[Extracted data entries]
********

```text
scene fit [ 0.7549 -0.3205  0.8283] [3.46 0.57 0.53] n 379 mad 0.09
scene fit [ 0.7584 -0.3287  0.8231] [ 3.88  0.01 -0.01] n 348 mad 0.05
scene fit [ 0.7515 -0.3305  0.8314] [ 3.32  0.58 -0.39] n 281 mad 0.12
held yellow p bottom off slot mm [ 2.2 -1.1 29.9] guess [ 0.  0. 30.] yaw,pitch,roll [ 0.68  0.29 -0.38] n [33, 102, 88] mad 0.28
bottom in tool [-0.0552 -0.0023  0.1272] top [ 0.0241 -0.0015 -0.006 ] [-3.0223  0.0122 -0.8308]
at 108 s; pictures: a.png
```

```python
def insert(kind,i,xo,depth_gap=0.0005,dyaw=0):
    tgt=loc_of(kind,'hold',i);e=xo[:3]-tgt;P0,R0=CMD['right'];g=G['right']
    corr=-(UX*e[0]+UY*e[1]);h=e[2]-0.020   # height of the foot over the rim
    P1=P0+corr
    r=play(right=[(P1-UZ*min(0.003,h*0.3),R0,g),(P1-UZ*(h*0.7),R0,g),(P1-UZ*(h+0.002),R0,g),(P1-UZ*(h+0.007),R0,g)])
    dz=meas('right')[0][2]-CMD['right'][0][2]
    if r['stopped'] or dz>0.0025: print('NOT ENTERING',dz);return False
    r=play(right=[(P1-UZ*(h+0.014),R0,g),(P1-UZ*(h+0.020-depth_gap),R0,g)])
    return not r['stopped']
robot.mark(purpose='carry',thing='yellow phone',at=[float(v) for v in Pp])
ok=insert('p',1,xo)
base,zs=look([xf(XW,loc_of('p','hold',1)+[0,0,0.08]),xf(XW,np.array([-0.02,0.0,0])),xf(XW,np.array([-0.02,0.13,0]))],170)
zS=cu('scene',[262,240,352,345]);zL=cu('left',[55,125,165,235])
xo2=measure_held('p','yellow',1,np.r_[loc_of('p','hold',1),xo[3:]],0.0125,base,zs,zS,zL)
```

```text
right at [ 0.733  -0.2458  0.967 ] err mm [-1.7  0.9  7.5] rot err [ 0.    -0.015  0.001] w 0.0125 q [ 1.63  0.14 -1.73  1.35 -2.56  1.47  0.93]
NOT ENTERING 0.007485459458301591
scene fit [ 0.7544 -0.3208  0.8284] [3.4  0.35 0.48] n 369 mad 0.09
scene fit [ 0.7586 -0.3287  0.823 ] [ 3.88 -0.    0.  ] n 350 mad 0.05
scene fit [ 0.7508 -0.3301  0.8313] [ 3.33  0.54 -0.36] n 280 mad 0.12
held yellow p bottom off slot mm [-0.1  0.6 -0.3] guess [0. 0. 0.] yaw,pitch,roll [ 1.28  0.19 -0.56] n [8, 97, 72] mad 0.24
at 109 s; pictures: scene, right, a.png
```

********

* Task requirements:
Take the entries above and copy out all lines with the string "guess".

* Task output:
held yellow p bottom off slot mm [ 2.2 -1.1 29.9] guess [ 0.  0. 30.] yaw,pitch,roll [ 0.68  0.29 -0.38] n [33, 102, 88] mad 0.28
held yellow p bottom off slot mm [-0.1  0.6 -0.3] guess [0. 0. 0.] yaw,pitch,roll [ 1.28  0.19 -0.56] n [8, 97, 72] mad 0.24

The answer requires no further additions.